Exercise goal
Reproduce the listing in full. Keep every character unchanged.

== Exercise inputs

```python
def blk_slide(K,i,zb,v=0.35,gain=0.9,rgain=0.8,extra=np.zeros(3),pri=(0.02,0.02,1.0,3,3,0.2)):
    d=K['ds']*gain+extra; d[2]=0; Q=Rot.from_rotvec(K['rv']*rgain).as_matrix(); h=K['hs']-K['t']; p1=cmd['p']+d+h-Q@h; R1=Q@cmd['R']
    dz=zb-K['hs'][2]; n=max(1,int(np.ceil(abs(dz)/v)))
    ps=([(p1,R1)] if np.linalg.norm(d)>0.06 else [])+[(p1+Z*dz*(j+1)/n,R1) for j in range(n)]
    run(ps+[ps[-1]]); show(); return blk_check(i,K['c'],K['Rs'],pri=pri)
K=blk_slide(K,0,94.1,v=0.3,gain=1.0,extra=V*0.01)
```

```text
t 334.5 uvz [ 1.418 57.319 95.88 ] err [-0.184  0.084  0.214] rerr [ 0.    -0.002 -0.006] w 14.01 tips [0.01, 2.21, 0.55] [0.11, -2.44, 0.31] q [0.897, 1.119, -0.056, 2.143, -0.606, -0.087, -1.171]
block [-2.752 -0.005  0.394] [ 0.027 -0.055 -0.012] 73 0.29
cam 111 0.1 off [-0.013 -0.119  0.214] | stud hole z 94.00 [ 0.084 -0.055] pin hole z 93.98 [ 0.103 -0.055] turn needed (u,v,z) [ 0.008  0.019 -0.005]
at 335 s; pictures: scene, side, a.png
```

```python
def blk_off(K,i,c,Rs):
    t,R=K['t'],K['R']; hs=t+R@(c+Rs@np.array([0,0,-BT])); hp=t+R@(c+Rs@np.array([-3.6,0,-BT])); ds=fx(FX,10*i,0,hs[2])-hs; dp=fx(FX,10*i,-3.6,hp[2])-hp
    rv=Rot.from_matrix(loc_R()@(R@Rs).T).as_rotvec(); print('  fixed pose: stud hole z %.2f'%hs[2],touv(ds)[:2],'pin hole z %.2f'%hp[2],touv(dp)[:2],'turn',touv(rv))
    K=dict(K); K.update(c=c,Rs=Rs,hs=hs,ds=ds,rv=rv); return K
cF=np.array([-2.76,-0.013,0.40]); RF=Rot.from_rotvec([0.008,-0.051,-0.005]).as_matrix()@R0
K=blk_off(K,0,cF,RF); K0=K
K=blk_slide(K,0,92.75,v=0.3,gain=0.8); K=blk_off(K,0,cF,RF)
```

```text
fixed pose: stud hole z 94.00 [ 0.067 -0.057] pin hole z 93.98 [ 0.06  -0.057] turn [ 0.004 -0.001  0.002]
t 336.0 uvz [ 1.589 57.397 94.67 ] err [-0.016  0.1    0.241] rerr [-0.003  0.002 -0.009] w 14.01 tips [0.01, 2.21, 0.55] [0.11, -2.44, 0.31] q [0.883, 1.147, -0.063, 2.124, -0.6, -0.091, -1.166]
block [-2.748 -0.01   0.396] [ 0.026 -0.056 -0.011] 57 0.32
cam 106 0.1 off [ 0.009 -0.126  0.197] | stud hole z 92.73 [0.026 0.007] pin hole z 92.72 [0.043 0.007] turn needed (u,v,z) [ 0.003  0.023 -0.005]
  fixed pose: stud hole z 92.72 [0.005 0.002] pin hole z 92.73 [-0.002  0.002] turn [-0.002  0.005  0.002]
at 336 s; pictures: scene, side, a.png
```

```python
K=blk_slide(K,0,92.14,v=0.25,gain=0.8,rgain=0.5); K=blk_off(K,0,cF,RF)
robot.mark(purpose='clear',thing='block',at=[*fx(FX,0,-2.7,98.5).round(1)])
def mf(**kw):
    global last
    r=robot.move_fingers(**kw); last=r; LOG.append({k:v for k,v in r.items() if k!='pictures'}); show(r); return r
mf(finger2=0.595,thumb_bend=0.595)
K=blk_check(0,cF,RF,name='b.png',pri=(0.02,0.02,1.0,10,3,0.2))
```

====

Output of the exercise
```python
def blk_slide(K,i,zb,v=0.35,gain=0.9,rgain=0.8,extra=np.zeros(3),pri=(0.02,0.02,1.0,3,3,0.2)):
    d=K['ds']*gain+extra; d[2]=0; Q=Rot.from_rotvec(K['rv']*rgain).as_matrix(); h=K['hs']-K['t']; p1=cmd['p']+d+h-Q@h; R1=Q@cmd['R']
    dz=zb-K['hs'][2]; n=max(1,int(np.ceil(abs(dz)/v)))
    ps=([(p1,R1)] if np.linalg.norm(d)>0.06 else [])+[(p1+Z*dz*(j+1)/n,R1) for j in range(n)]
    run(ps+[ps[-1]]); show(); return blk_check(i,K['c'],K['Rs'],pri=pri)
K=blk_slide(K,0,94.1,v=0.3,gain=1.0,extra=V*0.01)
```

```text
t 334.5 uvz [ 1.418 57.319 95.88 ] err [-0.184  0.084  0.214] rerr [ 0.    -0.002 -0.006] w 14.01 tips [0.01, 2.21, 0.55] [0.11, -2.44, 0.31] q [0.897, 1.119, -0.056, 2.143, -0.606, -0.087, -1.171]
block [-2.752 -0.005  0.394] [ 0.027 -0.055 -0.012] 73 0.29
cam 111 0.1 off [-0.013 -0.119  0.214] | stud hole z 94.00 [ 0.084 -0.055] pin hole z 93.98 [ 0.103 -0.055] turn needed (u,v,z) [ 0.008  0.019 -0.005]
at 335 s; pictures: scene, side, a.png
```

```python
def blk_off(K,i,c,Rs):
    t,R=K['t'],K['R']; hs=t+R@(c+Rs@np.array([0,0,-BT])); hp=t+R@(c+Rs@np.array([-3.6,0,-BT])); ds=fx(FX,10*i,0,hs[2])-hs; dp=fx(FX,10*i,-3.6,hp[2])-hp
    rv=Rot.from_matrix(loc_R()@(R@Rs).T).as_rotvec(); print('  fixed pose: stud hole z %.2f'%hs[2],touv(ds)[:2],'pin hole z %.2f'%hp[2],touv(dp)[:2],'turn',touv(rv))
    K=dict(K); K.update(c=c,Rs=Rs,hs=hs,ds=ds,rv=rv); return K
cF=np.array([-2.76,-0.013,0.40]); RF=Rot.from_rotvec([0.008,-0.051,-0.005]).as_matrix()@R0
K=blk_off(K,0,cF,RF); K0=K
K=blk_slide(K,0,92.75,v=0.3,gain=0.8); K=blk_off(K,0,cF,RF)
```

```text
fixed pose: stud hole z 94.00 [ 0.067 -0.057] pin hole z 93.98 [ 0.06  -0.057] turn [ 0.004 -0.001  0.002]
t 336.0 uvz [ 1.589 57.397 94.67 ] err [-0.016  0.1    0.241] rerr [-0.003  0.002 -0.009] w 14.01 tips [0.01, 2.21, 0.55] [0.11, -2.44, 0.31] q [0.883, 1.147, -0.063, 2.124, -0.6, -0.091, -1.166]
block [-2.748 -0.01   0.396] [ 0.026 -0.056 -0.011] 57 0.32
cam 106 0.1 off [ 0.009 -0.126  0.197] | stud hole z 92.73 [0.026 0.007] pin hole z 92.72 [0.043 0.007] turn needed (u,v,z) [ 0.003  0.023 -0.005]
  fixed pose: stud hole z 92.72 [0.005 0.002] pin hole z 92.73 [-0.002  0.002] turn [-0.002  0.005  0.002]
at 336 s; pictures: scene, side, a.png
```

```python
K=blk_slide(K,0,92.14,v=0.25,gain=0.8,rgain=0.5); K=blk_off(K,0,cF,RF)
robot.mark(purpose='clear',thing='block',at=[*fx(FX,0,-2.7,98.5).round(1)])
def mf(**kw):
    global last
    r=robot.move_fingers(**kw); last=r; LOG.append({k:v for k,v in r.items() if k!='pictures'}); show(r); return r
mf(finger2=0.595,thumb_bend=0.595)
K=blk_check(0,cF,RF,name='b.png',pri=(0.02,0.02,1.0,10,3,0.2))
```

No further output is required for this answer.